子の甲状腺がんと被ばくの関連否定 福島原発事故調査中間報告

 東京電力福島第一原発事故の健康への影響を調べる福島県の県民健康調査検討委員会の評価部会は三日、事故当時十八歳以下だった県内の全ての子どもを対象に二〇一四、一五年度に実施した二巡目の甲状腺検査の結果について「現時点では甲状腺がんと被ばくとの関連は認められない」とする中間報告を公表した。

 推計被ばく線量が高くなるとがん発見率が上がるといった相関関係が見られなかった。ただ年の小さい子どもほど被ばくの影響を受けやすいとされる。
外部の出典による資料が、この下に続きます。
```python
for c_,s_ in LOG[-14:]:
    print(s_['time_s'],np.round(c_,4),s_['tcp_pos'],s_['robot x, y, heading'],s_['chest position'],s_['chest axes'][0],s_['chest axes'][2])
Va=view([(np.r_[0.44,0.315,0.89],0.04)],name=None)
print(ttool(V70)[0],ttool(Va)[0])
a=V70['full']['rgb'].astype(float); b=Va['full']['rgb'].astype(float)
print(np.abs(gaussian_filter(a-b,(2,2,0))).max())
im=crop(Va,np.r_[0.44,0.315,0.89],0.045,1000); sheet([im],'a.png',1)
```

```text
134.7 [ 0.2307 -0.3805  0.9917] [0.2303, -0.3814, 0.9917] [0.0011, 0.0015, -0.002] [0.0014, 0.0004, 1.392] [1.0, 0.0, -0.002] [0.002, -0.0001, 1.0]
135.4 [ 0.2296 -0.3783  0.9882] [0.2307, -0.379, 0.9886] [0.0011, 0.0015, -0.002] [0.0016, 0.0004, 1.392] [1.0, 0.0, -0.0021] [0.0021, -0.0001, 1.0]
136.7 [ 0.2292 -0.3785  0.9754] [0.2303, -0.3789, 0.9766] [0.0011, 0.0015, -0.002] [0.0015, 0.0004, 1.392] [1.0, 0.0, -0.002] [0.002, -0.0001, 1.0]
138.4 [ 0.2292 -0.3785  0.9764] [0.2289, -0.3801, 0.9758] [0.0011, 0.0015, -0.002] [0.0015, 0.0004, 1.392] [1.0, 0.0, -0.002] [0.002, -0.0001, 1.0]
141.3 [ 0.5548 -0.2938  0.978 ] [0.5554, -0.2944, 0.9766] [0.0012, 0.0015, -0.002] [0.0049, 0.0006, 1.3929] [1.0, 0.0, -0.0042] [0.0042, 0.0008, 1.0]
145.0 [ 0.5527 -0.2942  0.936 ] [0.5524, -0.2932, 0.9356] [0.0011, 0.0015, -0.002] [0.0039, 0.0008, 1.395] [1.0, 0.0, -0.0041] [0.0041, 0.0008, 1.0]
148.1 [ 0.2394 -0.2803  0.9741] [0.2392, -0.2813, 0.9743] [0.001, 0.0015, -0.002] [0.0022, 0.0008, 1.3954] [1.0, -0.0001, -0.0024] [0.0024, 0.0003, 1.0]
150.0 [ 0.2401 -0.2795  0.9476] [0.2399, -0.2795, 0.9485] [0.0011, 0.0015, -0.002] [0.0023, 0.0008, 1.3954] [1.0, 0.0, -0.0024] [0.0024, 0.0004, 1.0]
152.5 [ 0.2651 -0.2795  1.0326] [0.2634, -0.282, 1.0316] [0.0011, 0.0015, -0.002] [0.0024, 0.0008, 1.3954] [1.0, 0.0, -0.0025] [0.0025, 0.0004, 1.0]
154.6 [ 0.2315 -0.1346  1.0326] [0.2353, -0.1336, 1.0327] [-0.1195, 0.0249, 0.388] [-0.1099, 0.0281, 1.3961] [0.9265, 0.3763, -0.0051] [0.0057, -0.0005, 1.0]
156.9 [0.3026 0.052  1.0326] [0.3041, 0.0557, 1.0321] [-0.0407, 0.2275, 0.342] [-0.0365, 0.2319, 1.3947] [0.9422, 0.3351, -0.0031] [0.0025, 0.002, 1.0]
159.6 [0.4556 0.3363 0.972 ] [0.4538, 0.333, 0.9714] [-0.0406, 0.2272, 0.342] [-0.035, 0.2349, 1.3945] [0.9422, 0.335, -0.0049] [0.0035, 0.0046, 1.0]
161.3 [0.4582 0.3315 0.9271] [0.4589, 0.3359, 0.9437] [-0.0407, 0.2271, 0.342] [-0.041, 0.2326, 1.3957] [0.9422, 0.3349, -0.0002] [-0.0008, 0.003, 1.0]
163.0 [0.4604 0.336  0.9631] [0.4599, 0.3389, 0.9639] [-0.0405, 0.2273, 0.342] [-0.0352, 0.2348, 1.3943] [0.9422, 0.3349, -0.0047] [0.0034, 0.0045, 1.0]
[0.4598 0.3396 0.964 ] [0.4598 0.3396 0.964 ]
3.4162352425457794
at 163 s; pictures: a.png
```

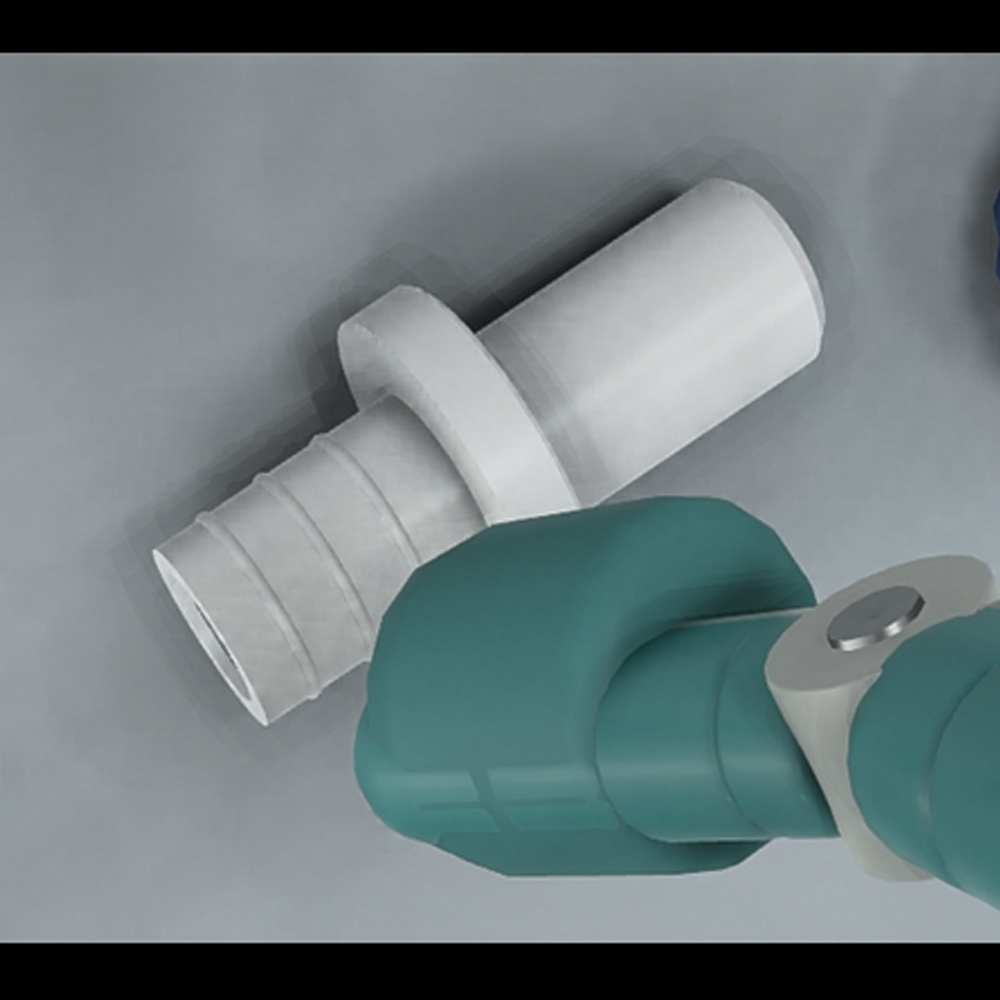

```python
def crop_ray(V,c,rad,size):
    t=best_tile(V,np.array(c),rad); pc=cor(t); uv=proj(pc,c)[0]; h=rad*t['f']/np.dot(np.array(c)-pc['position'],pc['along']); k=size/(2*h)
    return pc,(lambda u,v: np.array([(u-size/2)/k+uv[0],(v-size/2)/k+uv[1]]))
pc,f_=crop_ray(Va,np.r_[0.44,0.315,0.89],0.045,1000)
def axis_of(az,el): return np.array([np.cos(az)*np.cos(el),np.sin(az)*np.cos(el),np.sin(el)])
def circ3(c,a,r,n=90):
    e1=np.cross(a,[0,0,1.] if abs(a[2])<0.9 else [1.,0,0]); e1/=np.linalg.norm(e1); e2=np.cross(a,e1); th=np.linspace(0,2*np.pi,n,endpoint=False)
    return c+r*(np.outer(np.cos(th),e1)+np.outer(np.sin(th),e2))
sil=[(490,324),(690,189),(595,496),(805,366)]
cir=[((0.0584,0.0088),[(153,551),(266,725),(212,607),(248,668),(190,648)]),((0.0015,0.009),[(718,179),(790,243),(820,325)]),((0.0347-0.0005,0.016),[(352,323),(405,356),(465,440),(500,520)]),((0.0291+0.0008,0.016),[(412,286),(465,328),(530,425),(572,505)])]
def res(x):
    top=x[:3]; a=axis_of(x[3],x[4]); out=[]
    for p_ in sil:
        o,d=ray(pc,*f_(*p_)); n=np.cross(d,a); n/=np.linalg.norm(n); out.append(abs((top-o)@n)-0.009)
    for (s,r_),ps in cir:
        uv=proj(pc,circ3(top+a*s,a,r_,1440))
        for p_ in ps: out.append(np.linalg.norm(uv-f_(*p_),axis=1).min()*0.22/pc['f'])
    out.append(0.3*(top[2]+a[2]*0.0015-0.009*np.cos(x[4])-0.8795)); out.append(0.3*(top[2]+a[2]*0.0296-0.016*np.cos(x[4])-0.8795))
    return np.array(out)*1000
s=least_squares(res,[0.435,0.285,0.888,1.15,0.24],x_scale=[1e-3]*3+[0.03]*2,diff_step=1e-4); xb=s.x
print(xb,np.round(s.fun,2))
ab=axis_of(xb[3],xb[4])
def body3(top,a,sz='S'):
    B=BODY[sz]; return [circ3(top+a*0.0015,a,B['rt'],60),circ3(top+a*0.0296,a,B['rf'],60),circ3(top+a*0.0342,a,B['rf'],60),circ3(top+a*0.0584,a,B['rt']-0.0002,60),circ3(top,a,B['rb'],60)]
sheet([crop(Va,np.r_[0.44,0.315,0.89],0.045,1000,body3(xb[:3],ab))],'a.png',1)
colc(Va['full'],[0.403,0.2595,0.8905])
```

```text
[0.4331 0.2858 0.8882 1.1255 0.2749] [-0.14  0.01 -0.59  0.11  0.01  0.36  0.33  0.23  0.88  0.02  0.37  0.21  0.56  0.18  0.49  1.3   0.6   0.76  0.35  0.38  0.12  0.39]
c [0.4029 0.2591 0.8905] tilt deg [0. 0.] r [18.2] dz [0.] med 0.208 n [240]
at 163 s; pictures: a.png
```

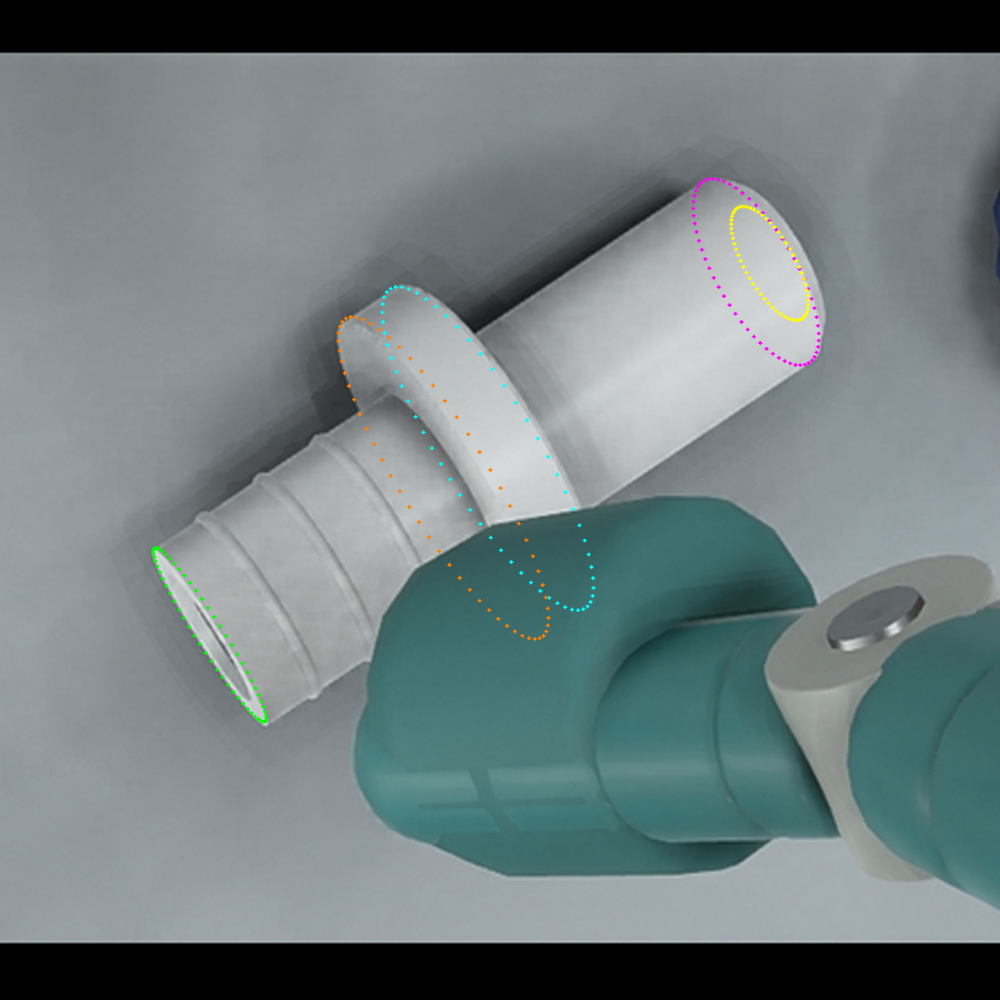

成長後の影響を分析するため検査継続の必要性には変わりはない。

 基礎データ収集を目的に事故の半年後から一三年度まで行われた一巡目の検査と違い、事故後三〜五年目に実施した二巡目は「本格検査」と位置付けている。

 部会長の鈴木元・国際医療福祉大クリニック院長は記者会見で「(二巡目の)データだけで、未来永劫(えいごう)、放射線の影響がないと結論付けるものではない」として、検査継続の必要性を強調した。

 医療専門家八人が出席した三日の部会では、中間報告の内容に大きな異論はなかったが、「(がんが見つかった)個人の被ばく線量は考慮されていない。さまざまな制限があった上での分析だ」との指摘や、「『関連は認められない』との表現を弱められないか」といった意見も出た。今後文言を微調整した上で、検討委に提出する。

 中間報告を受け、患者側からは推計した被ばく線量を使っての判断に、早計ではないかとの疑問の声が上がった。